Small and mid-sized faith-based fundraising groups should be all over developing a new strategic plan built on the Internet!

3. Get everyone on board with your strategy.

At first Beane had a hard time getting buy-in for his new strategy. Many of his scouts refused to believe that mere math could outperform years of experience and intuition. And many of his players (and managers) questioned the tactical implications of decision-making based upon data and analytics.

For long-tenured direct mail fundraisers it is hard to believe that an organization like Charity Water, started in 2004, can already be generating more revenue back to their mission than their organization which has been raising funds for 50+ years. Shifting the focus and budget from direct mail to using the Internet as the base platform for fundraising is an easier sell today since direct mail margins continue to erode. But it still requires a thoughtful process of strategic planning to gain buy-in.

4. Over time, math wins out.

At first it didn’t seem as if Beane’s strategy would be successful. After shedding some high-profile players and bringing on relative unknowns who could “just get on base,” Beane’s club didn’t start off on a winning note. He stuck with it though, and sure enough, the percentages started playing out and the A’s went on to win an American League record 20 games in a row.

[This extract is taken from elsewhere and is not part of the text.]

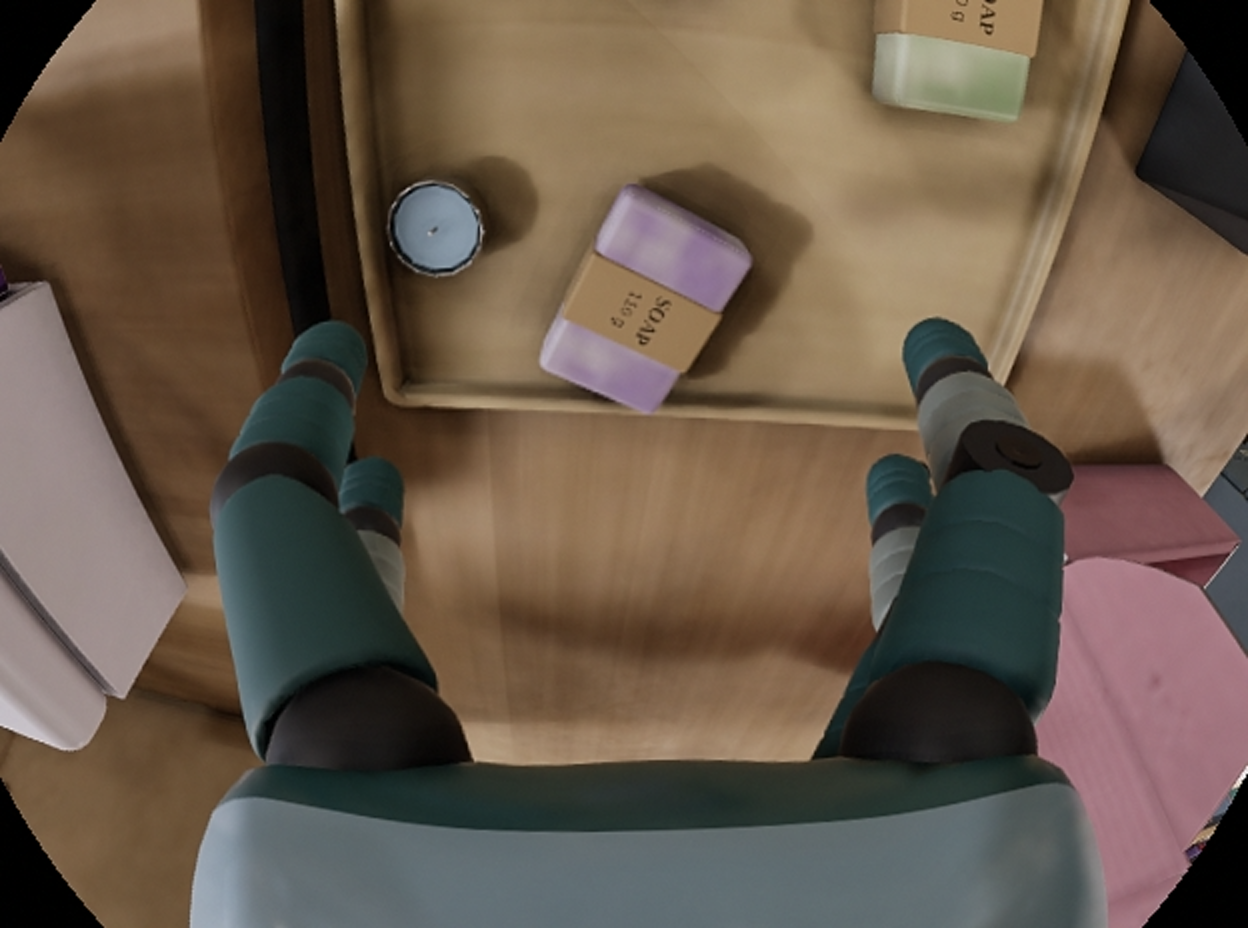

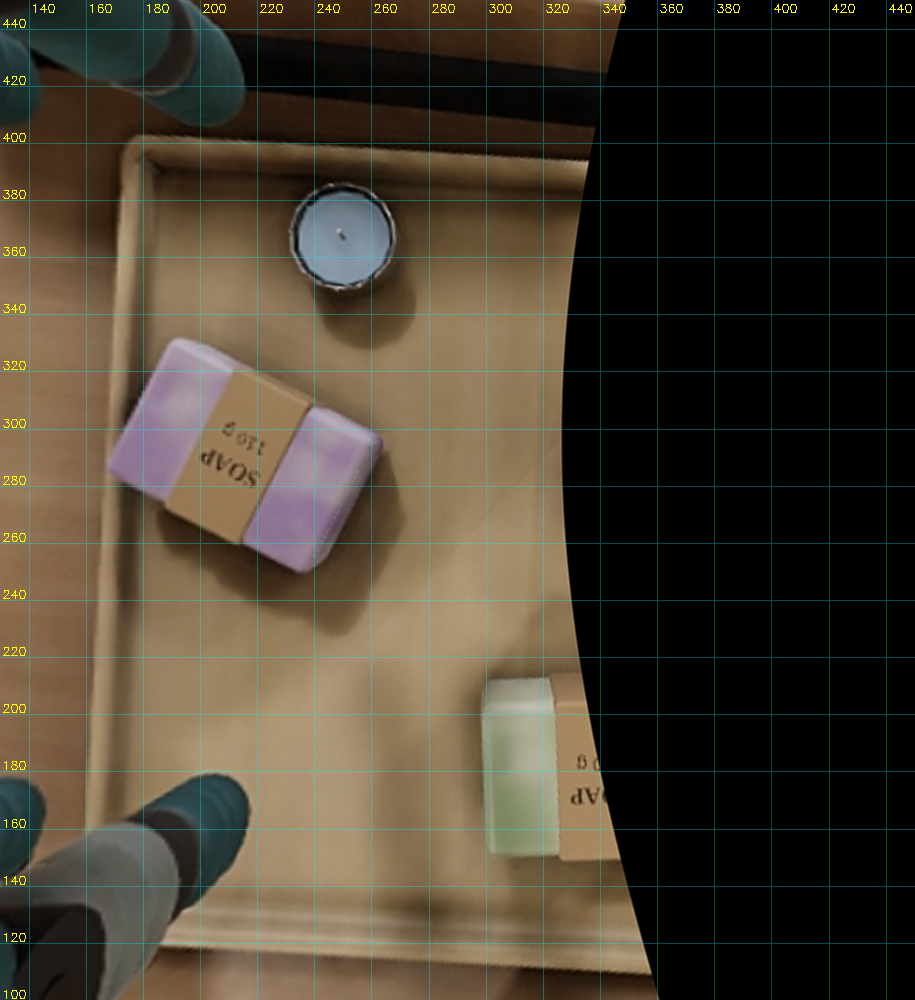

After you develop your new Internet-based strategy and begin to execute your new fundraising plan, you will be tempted to over-correct if your initial strategy doesn’t immediately deliver the intended results. Stick with it. One sure motivator will be watching your direct mail profits continue to decline. Direct mail lists and margins are declining while everyday millions of new potential donors get on the Internet for the first time.

5. Evolve or die.

Baseball is full of followers and there is big money involved. After seeing Beane’s strategy successfully play out, many teams adopted the model and brought quant jocks into the front office. The Yankees now have more than 20 full-time data analysts. So now Billy Beane has to find other Key Performance Indicators (KPIs) that can beat their initial KPI of On Base Percentage.

The first hurdle is developing a new strategic plan and implementing it. But then you wake up one day and all other fundraisers are following your lead. Don’t worry. You and Billy Beane have that in common. You can both compete after you have adopted a new winning strategy.

But Billy Beane is ahead of you. His organization has already adopted a new winning strategy.

When is your fundraising organization going to adopt its new strategy?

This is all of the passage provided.